Turning to the issue of whether petitioners had standing to commence this proceeding, "[s]tanding is a threshold determination, resting in part on policy considerations, that a person should be allowed access to the courts to adjudicate the merits of a particular dispute that satisfies the other justiciability criteria" (Society of Plastics Indus. v County of Suffolk, 77 NY2d 761, 769 [1991]; see Matter of La Barbera v Town of Woodstock, 29 AD3d 1054, 1055 [2006], lv dismissed 7 NY3d 844 [2006]). Petitioners bear the burden of showing that they suffered an injury-in-fact and that the claimed injury is within the zone of interests sought to be promoted by the statute or constitutional provision (see Society of Plastics Indus. v County of Suffolk, 77 NY2d at 772-773; Matter of Town of Brunswick v County of Rensselaer, 152 AD3d 1108, 1109 [*3][2017]). As discussed, petitioners alleged that the Board, through "mismanagement and neglect," failed to provide the necessary resources in order for their children, who are attending schools within the district, to receive a sound basic education. They further alleged that various reports made recommendations to remedy the alleged "mismanagement and neglect" and that respondents failed to implement these recommended measures. In our view, petitioners have sufficiently alleged a threatened harm to the children's constitutional right to receive a sound basic education based upon respondents' alleged failure to take corrective action as identified in the petition's cited reports (see Davids v State of New York, 159 AD3d 987, 992 [2018]; cf. Brown v State of New York, 144 AD3d 88, 93 [2016]).

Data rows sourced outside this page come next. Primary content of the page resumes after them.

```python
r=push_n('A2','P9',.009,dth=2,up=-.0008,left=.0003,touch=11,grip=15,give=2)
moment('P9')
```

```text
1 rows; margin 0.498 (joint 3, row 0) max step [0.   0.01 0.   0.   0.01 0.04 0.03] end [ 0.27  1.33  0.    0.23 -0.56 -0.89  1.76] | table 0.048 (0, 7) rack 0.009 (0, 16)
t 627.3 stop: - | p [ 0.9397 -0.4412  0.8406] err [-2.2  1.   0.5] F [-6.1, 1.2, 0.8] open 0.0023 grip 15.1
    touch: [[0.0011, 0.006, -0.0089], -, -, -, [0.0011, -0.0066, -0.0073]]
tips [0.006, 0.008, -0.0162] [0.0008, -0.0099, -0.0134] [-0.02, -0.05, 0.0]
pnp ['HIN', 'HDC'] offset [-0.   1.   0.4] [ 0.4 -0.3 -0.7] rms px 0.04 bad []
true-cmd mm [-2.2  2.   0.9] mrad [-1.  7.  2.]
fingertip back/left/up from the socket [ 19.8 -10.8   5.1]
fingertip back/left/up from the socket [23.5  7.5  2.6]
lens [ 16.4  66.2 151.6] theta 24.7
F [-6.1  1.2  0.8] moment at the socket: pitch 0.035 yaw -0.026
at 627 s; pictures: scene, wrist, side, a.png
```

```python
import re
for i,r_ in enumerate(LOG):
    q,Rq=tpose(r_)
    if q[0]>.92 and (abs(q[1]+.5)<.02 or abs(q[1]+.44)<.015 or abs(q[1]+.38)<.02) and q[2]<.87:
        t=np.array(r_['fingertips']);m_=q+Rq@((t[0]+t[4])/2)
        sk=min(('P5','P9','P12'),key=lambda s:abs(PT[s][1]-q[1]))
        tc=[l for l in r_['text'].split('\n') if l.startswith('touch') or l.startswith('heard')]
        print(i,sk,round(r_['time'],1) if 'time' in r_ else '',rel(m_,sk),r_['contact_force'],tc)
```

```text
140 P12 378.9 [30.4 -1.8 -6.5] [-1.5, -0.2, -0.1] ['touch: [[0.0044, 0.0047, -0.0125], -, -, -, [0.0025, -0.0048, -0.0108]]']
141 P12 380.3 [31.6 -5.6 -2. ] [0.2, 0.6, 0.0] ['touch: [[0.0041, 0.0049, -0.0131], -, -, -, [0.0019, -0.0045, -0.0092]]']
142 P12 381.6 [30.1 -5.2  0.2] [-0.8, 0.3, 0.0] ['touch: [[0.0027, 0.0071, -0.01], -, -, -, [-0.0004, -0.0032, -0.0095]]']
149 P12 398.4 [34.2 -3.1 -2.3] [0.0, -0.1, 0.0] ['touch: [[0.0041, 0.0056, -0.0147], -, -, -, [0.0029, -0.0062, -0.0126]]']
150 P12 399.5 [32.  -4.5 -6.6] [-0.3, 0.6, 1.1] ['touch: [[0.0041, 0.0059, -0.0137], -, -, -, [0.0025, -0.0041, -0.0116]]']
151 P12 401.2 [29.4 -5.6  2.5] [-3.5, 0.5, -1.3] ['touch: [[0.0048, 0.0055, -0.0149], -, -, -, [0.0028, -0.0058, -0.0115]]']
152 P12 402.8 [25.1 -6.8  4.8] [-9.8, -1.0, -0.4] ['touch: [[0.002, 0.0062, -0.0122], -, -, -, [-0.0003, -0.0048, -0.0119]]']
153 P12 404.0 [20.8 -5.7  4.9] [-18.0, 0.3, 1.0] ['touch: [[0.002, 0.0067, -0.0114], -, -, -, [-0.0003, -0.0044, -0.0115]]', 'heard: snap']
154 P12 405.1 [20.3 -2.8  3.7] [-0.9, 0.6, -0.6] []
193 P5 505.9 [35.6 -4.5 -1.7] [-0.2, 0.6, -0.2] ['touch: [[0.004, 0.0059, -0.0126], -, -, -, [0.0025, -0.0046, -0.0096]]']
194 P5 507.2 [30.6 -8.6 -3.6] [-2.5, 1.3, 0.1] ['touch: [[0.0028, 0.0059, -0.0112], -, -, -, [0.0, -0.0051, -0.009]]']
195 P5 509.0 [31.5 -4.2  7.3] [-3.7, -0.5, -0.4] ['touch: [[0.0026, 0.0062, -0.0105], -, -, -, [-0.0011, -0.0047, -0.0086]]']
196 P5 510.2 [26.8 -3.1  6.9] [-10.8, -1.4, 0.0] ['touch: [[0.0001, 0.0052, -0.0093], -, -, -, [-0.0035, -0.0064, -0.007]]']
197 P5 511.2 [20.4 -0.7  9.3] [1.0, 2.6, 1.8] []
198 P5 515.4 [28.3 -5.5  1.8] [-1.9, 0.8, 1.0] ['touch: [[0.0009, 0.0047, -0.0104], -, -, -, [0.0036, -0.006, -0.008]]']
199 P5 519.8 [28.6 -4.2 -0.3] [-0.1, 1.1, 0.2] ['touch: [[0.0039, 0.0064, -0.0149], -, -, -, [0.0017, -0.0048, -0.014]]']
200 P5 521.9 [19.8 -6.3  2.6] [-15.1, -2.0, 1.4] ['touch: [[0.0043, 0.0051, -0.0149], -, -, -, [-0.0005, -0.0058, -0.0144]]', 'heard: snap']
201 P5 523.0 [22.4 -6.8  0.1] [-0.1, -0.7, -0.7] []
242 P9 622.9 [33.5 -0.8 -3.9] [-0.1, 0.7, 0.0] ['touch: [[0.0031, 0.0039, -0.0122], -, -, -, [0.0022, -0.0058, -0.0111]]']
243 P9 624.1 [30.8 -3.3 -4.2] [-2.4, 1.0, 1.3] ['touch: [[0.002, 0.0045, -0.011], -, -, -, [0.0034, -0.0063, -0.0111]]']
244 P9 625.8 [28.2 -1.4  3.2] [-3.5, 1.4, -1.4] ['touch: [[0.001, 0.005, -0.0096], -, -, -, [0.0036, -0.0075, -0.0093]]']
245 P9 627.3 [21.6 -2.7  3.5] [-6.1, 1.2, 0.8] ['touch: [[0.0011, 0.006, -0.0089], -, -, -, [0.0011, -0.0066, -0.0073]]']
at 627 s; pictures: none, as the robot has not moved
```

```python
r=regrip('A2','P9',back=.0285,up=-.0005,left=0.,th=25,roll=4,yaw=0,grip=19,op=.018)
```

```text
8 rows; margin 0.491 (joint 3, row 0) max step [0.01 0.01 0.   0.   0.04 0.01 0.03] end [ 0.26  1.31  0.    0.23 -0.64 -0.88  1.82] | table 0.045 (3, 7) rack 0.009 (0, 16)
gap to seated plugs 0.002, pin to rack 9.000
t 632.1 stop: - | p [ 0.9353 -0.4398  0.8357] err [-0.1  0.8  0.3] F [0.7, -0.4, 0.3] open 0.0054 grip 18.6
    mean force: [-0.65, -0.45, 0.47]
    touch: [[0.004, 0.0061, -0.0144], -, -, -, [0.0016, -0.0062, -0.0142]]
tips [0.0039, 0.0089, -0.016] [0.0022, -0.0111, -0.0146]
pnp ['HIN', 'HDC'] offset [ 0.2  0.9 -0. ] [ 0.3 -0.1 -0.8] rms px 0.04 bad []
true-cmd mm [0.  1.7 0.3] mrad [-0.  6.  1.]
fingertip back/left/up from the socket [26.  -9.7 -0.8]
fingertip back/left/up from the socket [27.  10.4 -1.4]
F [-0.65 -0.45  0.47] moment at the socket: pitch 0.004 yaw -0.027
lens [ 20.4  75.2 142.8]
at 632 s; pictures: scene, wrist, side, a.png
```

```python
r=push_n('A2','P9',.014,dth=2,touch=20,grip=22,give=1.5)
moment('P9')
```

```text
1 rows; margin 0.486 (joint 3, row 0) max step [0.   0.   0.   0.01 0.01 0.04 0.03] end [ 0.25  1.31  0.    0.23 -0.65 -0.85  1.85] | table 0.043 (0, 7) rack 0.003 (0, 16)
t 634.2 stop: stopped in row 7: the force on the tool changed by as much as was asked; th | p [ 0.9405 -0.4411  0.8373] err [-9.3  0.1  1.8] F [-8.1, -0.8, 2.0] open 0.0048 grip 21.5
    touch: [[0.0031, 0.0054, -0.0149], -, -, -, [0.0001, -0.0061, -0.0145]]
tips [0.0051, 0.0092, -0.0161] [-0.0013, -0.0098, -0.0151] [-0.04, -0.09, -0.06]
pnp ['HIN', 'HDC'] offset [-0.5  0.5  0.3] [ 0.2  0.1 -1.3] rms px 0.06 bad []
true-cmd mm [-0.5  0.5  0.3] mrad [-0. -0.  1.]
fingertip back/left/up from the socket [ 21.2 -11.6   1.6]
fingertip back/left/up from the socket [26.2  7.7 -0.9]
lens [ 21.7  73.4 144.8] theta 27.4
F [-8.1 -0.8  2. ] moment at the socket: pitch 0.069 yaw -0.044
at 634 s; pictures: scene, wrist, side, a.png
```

Notwithstanding the foregoing, we conclude that the petition was properly dismissed. Mandamus to compel is "an extraordinary remedy that lies only to compel the performance of acts which are mandatory, not discretionary, and only when there is a clear legal right to the relief sought" (Matter of Shaw v King, 123 AD3d 1317, 1318-1319 [2014] [internal quotation marks and citation omitted]). It is beyond cavil that students are entitled to a sound basic education (see NY Const art XI). The manner in which such goal is achieved, however, involves discretionary decisions by respondents (see Matter of Hassig v New York State Dept. of Health, 5 AD3d 846, 848 [2004]; see generally Matter of Maron v Silver, 14 NY3d 230, 249 [2010]). As such, to the extent that petitioners seek to compel respondents to implement specific recommendations set forth in the reports cited in the petition — an act involving "the exercise of reasoned judgment which could typically produce different acceptable results" (New York Civ. Liberties Union v State of New York, 4 NY3d 175, 184 [2005] [internal quotation marks and citation omitted]) — they are not entitled to such relief. In light of our determination, the parties' remaining contentions are academic.
Garry, P.J., Egan Jr., Rumsey and Pritzker, JJ., concur.
ORDERED that the judgment is affirmed, without costs.
Footnote 1: The 2016 legislation was amended in 2017 to continue the remedial measures for the 2017-2018 school year (see L 2017, ch 59, §§ 48-49).